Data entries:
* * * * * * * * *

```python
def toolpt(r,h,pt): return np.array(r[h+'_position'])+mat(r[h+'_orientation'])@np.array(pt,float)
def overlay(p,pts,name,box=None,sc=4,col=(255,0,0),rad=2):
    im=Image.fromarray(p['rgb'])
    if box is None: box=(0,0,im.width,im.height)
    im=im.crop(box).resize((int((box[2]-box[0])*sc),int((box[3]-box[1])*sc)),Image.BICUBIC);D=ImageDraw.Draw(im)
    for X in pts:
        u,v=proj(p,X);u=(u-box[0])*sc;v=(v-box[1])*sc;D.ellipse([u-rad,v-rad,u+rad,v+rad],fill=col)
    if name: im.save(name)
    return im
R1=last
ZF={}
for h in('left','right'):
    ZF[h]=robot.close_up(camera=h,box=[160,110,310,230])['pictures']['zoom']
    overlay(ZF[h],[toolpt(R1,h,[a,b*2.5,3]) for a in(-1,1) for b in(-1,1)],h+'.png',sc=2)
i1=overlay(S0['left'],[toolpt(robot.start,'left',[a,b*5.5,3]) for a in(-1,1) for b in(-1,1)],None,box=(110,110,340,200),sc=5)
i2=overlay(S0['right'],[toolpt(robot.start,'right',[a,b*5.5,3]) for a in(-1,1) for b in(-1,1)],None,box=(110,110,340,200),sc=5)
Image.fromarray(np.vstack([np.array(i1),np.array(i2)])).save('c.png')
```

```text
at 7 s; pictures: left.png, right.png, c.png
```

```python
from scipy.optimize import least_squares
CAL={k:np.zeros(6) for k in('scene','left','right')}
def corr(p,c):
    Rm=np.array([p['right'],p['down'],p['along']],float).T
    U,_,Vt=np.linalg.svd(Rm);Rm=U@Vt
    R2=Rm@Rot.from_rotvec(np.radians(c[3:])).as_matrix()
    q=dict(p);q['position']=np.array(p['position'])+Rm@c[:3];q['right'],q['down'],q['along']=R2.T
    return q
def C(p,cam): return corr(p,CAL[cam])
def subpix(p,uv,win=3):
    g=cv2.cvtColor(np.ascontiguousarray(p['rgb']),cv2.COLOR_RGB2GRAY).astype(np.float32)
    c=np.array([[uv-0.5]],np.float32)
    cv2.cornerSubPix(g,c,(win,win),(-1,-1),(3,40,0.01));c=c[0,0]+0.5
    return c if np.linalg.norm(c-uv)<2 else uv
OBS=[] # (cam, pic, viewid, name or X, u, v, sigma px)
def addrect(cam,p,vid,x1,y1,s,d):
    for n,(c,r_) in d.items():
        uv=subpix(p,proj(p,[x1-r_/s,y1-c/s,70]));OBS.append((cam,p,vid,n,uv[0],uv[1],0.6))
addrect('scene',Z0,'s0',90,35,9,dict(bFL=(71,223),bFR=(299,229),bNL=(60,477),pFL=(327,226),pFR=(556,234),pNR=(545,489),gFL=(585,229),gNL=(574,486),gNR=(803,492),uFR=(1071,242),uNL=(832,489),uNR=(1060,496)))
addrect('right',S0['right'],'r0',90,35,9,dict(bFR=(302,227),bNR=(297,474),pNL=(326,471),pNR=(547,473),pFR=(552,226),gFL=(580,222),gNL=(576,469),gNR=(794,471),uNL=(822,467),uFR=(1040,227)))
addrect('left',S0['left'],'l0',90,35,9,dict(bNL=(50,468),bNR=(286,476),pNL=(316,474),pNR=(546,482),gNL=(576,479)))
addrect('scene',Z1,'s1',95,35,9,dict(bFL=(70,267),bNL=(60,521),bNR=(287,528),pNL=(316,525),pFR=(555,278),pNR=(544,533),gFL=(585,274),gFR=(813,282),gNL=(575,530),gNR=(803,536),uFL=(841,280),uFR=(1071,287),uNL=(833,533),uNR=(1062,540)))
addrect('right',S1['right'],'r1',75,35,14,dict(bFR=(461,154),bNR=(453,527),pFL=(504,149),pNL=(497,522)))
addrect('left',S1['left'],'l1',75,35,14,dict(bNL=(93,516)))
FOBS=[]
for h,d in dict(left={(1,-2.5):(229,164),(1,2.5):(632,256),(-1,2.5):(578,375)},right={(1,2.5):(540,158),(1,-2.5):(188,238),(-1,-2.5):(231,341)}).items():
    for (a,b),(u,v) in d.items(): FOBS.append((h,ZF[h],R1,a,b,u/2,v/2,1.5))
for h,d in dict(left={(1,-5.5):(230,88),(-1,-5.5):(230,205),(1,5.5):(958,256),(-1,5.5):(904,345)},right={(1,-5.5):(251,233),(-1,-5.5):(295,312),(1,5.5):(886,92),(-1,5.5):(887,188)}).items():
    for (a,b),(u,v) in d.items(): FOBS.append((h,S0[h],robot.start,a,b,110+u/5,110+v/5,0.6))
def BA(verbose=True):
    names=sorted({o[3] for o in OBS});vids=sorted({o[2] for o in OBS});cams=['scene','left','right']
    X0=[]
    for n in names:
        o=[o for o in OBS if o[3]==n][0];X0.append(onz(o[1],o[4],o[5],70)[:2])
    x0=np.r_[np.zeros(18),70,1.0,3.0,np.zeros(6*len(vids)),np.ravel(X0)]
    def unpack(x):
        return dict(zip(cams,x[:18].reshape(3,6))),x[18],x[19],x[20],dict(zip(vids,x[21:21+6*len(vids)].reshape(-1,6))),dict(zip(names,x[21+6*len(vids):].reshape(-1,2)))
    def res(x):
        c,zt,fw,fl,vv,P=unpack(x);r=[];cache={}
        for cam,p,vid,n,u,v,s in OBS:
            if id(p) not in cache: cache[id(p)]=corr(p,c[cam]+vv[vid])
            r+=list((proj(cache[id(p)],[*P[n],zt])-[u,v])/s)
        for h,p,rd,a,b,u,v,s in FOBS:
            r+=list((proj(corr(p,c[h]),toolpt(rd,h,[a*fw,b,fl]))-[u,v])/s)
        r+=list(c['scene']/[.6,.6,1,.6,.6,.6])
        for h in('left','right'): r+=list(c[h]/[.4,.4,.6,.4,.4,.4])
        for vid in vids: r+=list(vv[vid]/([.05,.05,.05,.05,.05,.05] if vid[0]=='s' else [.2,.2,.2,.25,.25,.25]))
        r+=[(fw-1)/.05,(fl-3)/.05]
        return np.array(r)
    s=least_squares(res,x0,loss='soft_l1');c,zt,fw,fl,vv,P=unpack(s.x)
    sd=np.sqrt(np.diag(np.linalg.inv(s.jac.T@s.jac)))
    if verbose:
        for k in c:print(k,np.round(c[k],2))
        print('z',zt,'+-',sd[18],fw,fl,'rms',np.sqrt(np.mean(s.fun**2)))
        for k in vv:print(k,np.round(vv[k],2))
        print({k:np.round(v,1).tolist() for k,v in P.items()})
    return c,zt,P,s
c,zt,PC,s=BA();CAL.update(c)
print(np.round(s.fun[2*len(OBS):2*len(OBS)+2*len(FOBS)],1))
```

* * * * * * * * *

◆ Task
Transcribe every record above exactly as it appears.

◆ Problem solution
```python
def toolpt(r,h,pt): return np.array(r[h+'_position'])+mat(r[h+'_orientation'])@np.array(pt,float)
def overlay(p,pts,name,box=None,sc=4,col=(255,0,0),rad=2):
    im=Image.fromarray(p['rgb'])
    if box is None: box=(0,0,im.width,im.height)
    im=im.crop(box).resize((int((box[2]-box[0])*sc),int((box[3]-box[1])*sc)),Image.BICUBIC);D=ImageDraw.Draw(im)
    for X in pts:
        u,v=proj(p,X);u=(u-box[0])*sc;v=(v-box[1])*sc;D.ellipse([u-rad,v-rad,u+rad,v+rad],fill=col)
    if name: im.save(name)
    return im
R1=last
ZF={}
for h in('left','right'):
    ZF[h]=robot.close_up(camera=h,box=[160,110,310,230])['pictures']['zoom']
    overlay(ZF[h],[toolpt(R1,h,[a,b*2.5,3]) for a in(-1,1) for b in(-1,1)],h+'.png',sc=2)
i1=overlay(S0['left'],[toolpt(robot.start,'left',[a,b*5.5,3]) for a in(-1,1) for b in(-1,1)],None,box=(110,110,340,200),sc=5)
i2=overlay(S0['right'],[toolpt(robot.start,'right',[a,b*5.5,3]) for a in(-1,1) for b in(-1,1)],None,box=(110,110,340,200),sc=5)
Image.fromarray(np.vstack([np.array(i1),np.array(i2)])).save('c.png')
```

```text
at 7 s; pictures: left.png, right.png, c.png
```

```python
from scipy.optimize import least_squares
CAL={k:np.zeros(6) for k in('scene','left','right')}
def corr(p,c):
    Rm=np.array([p['right'],p['down'],p['along']],float).T
    U,_,Vt=np.linalg.svd(Rm);Rm=U@Vt
    R2=Rm@Rot.from_rotvec(np.radians(c[3:])).as_matrix()
    q=dict(p);q['position']=np.array(p['position'])+Rm@c[:3];q['right'],q['down'],q['along']=R2.T
    return q
def C(p,cam): return corr(p,CAL[cam])
def subpix(p,uv,win=3):
    g=cv2.cvtColor(np.ascontiguousarray(p['rgb']),cv2.COLOR_RGB2GRAY).astype(np.float32)
    c=np.array([[uv-0.5]],np.float32)
    cv2.cornerSubPix(g,c,(win,win),(-1,-1),(3,40,0.01));c=c[0,0]+0.5
    return c if np.linalg.norm(c-uv)<2 else uv
OBS=[] # (cam, pic, viewid, name or X, u, v, sigma px)
def addrect(cam,p,vid,x1,y1,s,d):
    for n,(c,r_) in d.items():
        uv=subpix(p,proj(p,[x1-r_/s,y1-c/s,70]));OBS.append((cam,p,vid,n,uv[0],uv[1],0.6))
addrect('scene',Z0,'s0',90,35,9,dict(bFL=(71,223),bFR=(299,229),bNL=(60,477),pFL=(327,226),pFR=(556,234),pNR=(545,489),gFL=(585,229),gNL=(574,486),gNR=(803,492),uFR=(1071,242),uNL=(832,489),uNR=(1060,496)))
addrect('right',S0['right'],'r0',90,35,9,dict(bFR=(302,227),bNR=(297,474),pNL=(326,471),pNR=(547,473),pFR=(552,226),gFL=(580,222),gNL=(576,469),gNR=(794,471),uNL=(822,467),uFR=(1040,227)))
addrect('left',S0['left'],'l0',90,35,9,dict(bNL=(50,468),bNR=(286,476),pNL=(316,474),pNR=(546,482),gNL=(576,479)))
addrect('scene',Z1,'s1',95,35,9,dict(bFL=(70,267),bNL=(60,521),bNR=(287,528),pNL=(316,525),pFR=(555,278),pNR=(544,533),gFL=(585,274),gFR=(813,282),gNL=(575,530),gNR=(803,536),uFL=(841,280),uFR=(1071,287),uNL=(833,533),uNR=(1062,540)))
addrect('right',S1['right'],'r1',75,35,14,dict(bFR=(461,154),bNR=(453,527),pFL=(504,149),pNL=(497,522)))
addrect('left',S1['left'],'l1',75,35,14,dict(bNL=(93,516)))
FOBS=[]
for h,d in dict(left={(1,-2.5):(229,164),(1,2.5):(632,256),(-1,2.5):(578,375)},right={(1,2.5):(540,158),(1,-2.5):(188,238),(-1,-2.5):(231,341)}).items():
    for (a,b),(u,v) in d.items(): FOBS.append((h,ZF[h],R1,a,b,u/2,v/2,1.5))
for h,d in dict(left={(1,-5.5):(230,88),(-1,-5.5):(230,205),(1,5.5):(958,256),(-1,5.5):(904,345)},right={(1,-5.5):(251,233),(-1,-5.5):(295,312),(1,5.5):(886,92),(-1,5.5):(887,188)}).items():
    for (a,b),(u,v) in d.items(): FOBS.append((h,S0[h],robot.start,a,b,110+u/5,110+v/5,0.6))
def BA(verbose=True):
    names=sorted({o[3] for o in OBS});vids=sorted({o[2] for o in OBS});cams=['scene','left','right']
    X0=[]
    for n in names:
        o=[o for o in OBS if o[3]==n][0];X0.append(onz(o[1],o[4],o[5],70)[:2])
    x0=np.r_[np.zeros(18),70,1.0,3.0,np.zeros(6*len(vids)),np.ravel(X0)]
    def unpack(x):
        return dict(zip(cams,x[:18].reshape(3,6))),x[18],x[19],x[20],dict(zip(vids,x[21:21+6*len(vids)].reshape(-1,6))),dict(zip(names,x[21+6*len(vids):].reshape(-1,2)))
    def res(x):
        c,zt,fw,fl,vv,P=unpack(x);r=[];cache={}
        for cam,p,vid,n,u,v,s in OBS:
            if id(p) not in cache: cache[id(p)]=corr(p,c[cam]+vv[vid])
            r+=list((proj(cache[id(p)],[*P[n],zt])-[u,v])/s)
        for h,p,rd,a,b,u,v,s in FOBS:
            r+=list((proj(corr(p,c[h]),toolpt(rd,h,[a*fw,b,fl]))-[u,v])/s)
        r+=list(c['scene']/[.6,.6,1,.6,.6,.6])
        for h in('left','right'): r+=list(c[h]/[.4,.4,.6,.4,.4,.4])
        for vid in vids: r+=list(vv[vid]/([.05,.05,.05,.05,.05,.05] if vid[0]=='s' else [.2,.2,.2,.25,.25,.25]))
        r+=[(fw-1)/.05,(fl-3)/.05]
        return np.array(r)
    s=least_squares(res,x0,loss='soft_l1');c,zt,fw,fl,vv,P=unpack(s.x)
    sd=np.sqrt(np.diag(np.linalg.inv(s.jac.T@s.jac)))
    if verbose:
        for k in c:print(k,np.round(c[k],2))
        print('z',zt,'+-',sd[18],fw,fl,'rms',np.sqrt(np.mean(s.fun**2)))
        for k in vv:print(k,np.round(vv[k],2))
        print({k:np.round(v,1).tolist() for k,v in P.items()})
    return c,zt,P,s
c,zt,PC,s=BA();CAL.update(c)
print(np.round(s.fun[2*len(OBS):2*len(OBS)+2*len(FOBS)],1))
```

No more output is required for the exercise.